A poem a day in April from Rutgers English PhD students and friends.

Sunday, April 19, 2015

today I finally clean, and I think,
I think and I clean and I believe
that this is really how we tell time,
by our throwing things out—
not by clocks or beats or lyric
or the sun showering us in day. 

we breathe the same, in, out,
we move the same, to, from;
bleed, blink, speak and listen,
and we think the same, too,
thank the same, drink our love
the same, always the same:

in hope and fear, passion and wear,
in style and humors, look and stare,
in being and dying, image and air;
in moments shared and loneliness,
in hugs and kisses and forgetfulness,
in kind words, gestures and wastefulness. 

I have been reading of the panegyrics,
the praise poems of my people,
those men of courts and courtesy,
and I wonder if I've thrown them out,
along with the beloved and cherished,
or if I'm sifting through metaphorical trash. 

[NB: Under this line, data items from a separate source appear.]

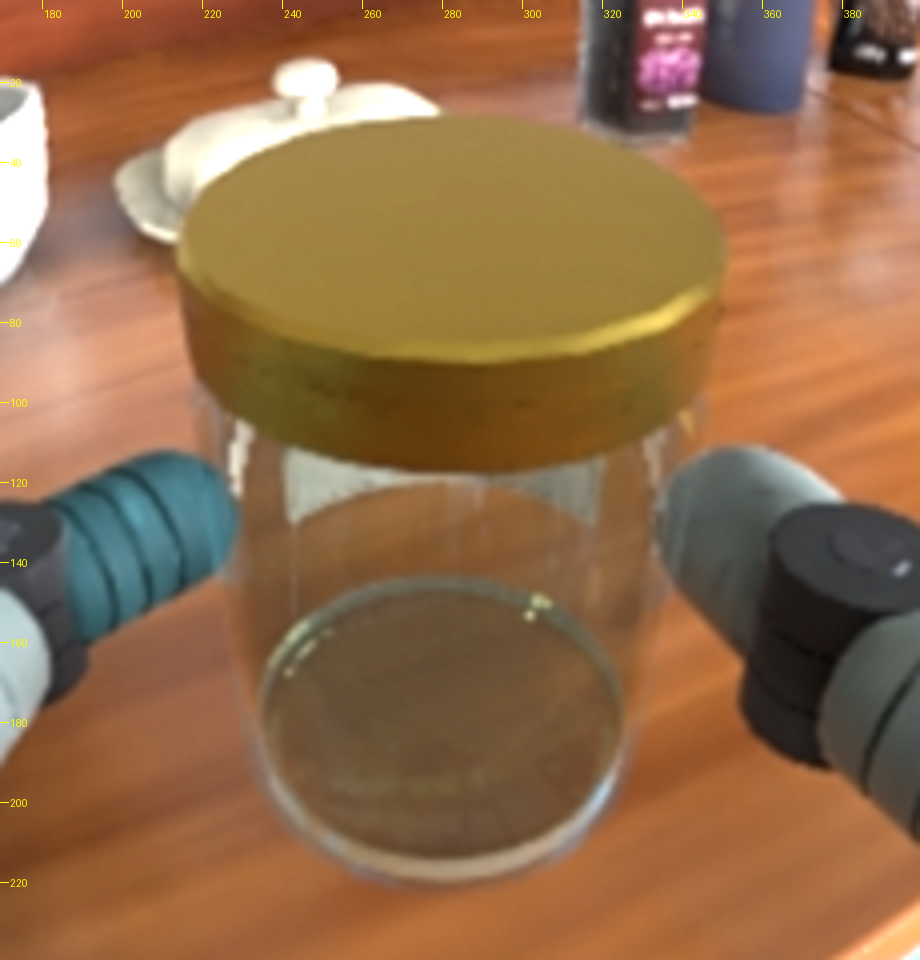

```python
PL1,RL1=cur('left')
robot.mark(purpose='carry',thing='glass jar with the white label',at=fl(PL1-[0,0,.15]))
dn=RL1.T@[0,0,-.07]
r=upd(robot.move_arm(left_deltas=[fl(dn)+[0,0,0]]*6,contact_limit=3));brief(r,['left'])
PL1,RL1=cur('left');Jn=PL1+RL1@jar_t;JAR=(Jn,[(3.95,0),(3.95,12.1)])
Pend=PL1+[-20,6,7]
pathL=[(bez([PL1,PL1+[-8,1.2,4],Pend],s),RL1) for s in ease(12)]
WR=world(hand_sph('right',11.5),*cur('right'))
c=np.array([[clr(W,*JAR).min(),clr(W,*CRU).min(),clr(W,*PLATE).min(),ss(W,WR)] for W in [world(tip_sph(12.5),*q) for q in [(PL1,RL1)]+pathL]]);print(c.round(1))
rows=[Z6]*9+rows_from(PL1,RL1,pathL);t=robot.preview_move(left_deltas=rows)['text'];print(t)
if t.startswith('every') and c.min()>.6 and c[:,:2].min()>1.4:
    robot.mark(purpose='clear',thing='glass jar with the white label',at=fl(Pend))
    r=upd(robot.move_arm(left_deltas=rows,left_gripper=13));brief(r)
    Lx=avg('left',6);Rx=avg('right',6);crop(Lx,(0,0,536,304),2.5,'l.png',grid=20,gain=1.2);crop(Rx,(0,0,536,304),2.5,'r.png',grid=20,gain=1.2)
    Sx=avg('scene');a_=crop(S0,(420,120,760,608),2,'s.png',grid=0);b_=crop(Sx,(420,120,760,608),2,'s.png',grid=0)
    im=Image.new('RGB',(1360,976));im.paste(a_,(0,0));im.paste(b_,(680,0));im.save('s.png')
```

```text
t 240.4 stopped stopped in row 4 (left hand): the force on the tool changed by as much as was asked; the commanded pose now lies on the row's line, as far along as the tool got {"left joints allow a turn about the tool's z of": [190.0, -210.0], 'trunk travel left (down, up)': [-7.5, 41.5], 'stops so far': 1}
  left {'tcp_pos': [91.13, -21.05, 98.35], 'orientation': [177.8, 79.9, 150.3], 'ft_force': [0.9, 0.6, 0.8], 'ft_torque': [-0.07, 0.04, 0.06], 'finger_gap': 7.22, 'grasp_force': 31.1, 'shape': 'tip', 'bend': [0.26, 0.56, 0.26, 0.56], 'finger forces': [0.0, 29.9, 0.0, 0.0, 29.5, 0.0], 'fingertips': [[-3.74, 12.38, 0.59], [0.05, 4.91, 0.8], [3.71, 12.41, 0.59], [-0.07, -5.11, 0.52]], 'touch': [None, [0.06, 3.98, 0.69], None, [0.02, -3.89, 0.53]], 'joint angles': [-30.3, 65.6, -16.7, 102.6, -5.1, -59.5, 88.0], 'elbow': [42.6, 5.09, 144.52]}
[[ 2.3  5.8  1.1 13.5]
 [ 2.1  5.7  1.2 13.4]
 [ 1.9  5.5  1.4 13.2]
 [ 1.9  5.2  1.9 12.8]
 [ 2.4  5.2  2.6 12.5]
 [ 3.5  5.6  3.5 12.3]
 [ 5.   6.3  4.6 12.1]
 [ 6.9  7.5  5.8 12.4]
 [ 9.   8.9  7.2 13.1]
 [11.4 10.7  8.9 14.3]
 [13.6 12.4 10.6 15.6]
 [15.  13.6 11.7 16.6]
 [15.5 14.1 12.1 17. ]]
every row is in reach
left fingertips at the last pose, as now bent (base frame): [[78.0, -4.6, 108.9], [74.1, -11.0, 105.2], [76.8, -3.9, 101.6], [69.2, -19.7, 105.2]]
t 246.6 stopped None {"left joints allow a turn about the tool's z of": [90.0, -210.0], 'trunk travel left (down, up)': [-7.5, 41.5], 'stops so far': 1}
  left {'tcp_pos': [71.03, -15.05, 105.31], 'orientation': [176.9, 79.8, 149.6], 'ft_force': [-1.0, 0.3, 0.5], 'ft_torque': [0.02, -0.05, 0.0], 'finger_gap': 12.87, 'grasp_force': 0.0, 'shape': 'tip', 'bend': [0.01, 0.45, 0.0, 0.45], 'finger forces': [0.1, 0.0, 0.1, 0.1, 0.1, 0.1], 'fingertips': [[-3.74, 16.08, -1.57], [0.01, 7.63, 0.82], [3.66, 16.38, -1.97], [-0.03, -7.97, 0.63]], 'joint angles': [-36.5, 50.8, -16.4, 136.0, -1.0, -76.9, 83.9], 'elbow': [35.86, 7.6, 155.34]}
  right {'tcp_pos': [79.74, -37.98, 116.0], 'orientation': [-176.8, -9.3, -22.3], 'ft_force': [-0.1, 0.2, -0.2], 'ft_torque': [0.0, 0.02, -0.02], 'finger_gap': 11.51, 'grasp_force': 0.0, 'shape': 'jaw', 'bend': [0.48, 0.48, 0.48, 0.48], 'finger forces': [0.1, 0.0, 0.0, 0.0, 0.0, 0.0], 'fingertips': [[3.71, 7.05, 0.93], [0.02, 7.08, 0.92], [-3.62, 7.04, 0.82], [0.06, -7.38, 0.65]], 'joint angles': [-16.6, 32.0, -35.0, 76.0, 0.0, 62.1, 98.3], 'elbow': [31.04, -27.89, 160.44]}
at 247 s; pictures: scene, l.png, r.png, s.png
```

they would always seem to begin in loss,
followed by journeys and perseverance,
and endings in victory, pride, and eternity. 
is my loss become the immortal, then,
if I am not going to turn back time,
or resurrect the dead and restore names?—

I wouldn't throw myself away and believe it
as I saw the dust in the sunlight scattering,
as I rushed over blank pages in pen. 
when suddenly everything was worthy,
and I could give the song birds voice,
or make budding April sing to me. 

I just had to clean things up a little bit, 
filter out the noise and come to it,
the advancing moment ready to bloom 
where my own thoughts scatter, too, wavelike:
leaving me in every direction at war,
making me into my only light, pacified.